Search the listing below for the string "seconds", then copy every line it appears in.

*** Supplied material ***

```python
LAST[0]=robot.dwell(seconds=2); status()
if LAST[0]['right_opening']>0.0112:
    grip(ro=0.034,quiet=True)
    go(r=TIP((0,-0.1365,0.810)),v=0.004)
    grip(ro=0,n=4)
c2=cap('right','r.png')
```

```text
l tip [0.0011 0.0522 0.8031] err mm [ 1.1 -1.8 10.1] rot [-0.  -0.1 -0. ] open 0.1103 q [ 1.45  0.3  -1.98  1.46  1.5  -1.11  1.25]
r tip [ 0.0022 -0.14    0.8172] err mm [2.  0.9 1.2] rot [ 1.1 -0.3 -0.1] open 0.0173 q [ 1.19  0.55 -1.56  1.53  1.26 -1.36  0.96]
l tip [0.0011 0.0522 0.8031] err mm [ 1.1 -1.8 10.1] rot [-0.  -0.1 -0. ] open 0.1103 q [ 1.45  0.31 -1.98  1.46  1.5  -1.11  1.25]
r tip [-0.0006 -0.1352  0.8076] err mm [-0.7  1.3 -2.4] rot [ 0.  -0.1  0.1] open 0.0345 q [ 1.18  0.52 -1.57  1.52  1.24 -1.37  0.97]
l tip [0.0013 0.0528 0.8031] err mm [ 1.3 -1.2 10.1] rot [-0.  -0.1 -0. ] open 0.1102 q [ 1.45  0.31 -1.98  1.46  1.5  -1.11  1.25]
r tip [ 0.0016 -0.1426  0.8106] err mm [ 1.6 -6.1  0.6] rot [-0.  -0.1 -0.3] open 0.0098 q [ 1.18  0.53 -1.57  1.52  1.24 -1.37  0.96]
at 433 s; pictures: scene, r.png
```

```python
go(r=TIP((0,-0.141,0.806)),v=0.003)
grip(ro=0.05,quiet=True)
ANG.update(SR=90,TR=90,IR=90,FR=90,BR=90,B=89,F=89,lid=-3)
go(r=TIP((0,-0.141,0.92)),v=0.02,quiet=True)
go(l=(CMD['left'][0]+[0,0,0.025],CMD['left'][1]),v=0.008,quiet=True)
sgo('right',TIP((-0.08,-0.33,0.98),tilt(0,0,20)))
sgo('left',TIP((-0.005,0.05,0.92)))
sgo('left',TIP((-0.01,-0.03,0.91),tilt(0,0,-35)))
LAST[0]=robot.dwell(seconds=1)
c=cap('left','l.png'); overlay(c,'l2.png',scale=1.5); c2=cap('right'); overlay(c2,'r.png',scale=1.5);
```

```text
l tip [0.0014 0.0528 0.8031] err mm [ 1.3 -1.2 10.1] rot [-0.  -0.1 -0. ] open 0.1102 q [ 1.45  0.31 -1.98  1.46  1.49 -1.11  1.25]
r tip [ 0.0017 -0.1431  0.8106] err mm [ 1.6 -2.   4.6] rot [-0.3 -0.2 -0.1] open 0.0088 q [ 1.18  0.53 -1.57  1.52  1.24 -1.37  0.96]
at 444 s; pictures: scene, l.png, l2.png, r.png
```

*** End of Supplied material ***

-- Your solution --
LAST[0]=robot.dwell(seconds=2); status()
LAST[0]=robot.dwell(seconds=1)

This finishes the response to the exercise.